Se puso un cigarrillo entre los labios sin encenderlo. El móvil comenzó a sonarle. Era Baldomero. Colgó. Puso la carpeta con los papeles de la novia de Gus en la repisa bajo la barra y buscó los ojos del camarero. Bajo la luz mortecina del local calibró los amarillentos ojos esperando la ocasión. "Tiene que tener el hígado como un pez globo", pensó.
— Menudo follón se lió la noche del domingo. Fue por allí enfrente. ¿Me equivoco?
Le espetó al camarero señalando la entrada del barucho.
El otro le observó unos instantes de medio lado, cortando unas rodajas de un queso grasiento y sospechosamente amarillo.

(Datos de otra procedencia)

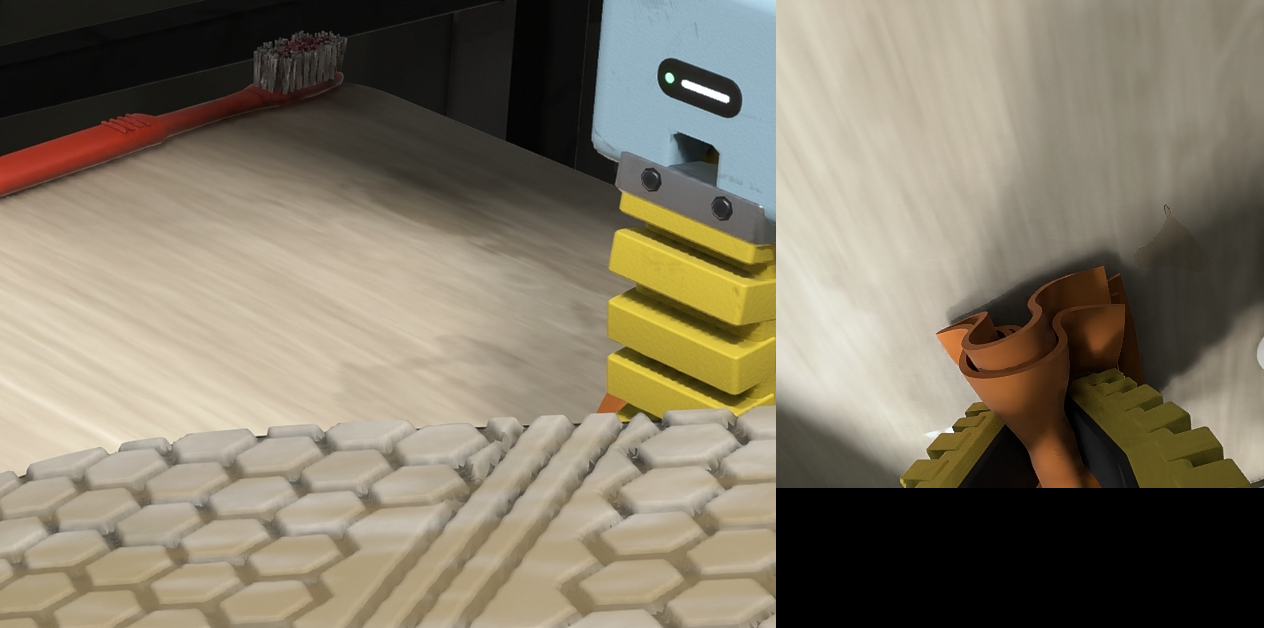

— Se cargaron a un pordiosero. Lo mismo le vino hasta bien; una vida arrastrada no la quiere ni Dios. -se detuvo unos segundos tomándole medida de arriba abajo- Usted no es de la bofia por mucho sombrero que se plante y por mucha pregunta que me haga.
K. sentía la hostilidad innata del tipo. Las veces que le miraba de frente, el resto se concentraba en las tiras de queso, sus pupilas cerosas se chamuscaban.
— Yo sí que vi la bullanga desde arriba.
Le dijo un viejo señalando el techo del bar.
— Vive arriba, en el primero. Este es un alcahuete y le gusta la jarana más que a un tonto un lápiz.
K. se arrimó al viejo deslizándose en la barra y le pidió al camarero que les pusiera otra ronda. Tenía los ojos papujos, de mirada vaga de bebedor empedernido y el filo de los párpados sanguinolentos. Pareció sonreírle en la cercanía pero lo cierto es que desde su boca casi desdentada se dibujaba un gesto inequívoco de hiena.
— Eran tres jamelgos -comentó el viejo relamiéndose ante el vino gratis que le servían- Tres hombretones que se montaron en un coche con las ruedas gordas como ruedas de molino. Lo vi, sí señor, desde la ventana de mi casa con estos ojos de jodio alcahuete.
El anciano trató de encontrar la mirada del camarero pero este ya andaba en el otro extremo manejando unos botellines en la cámara frigorífica.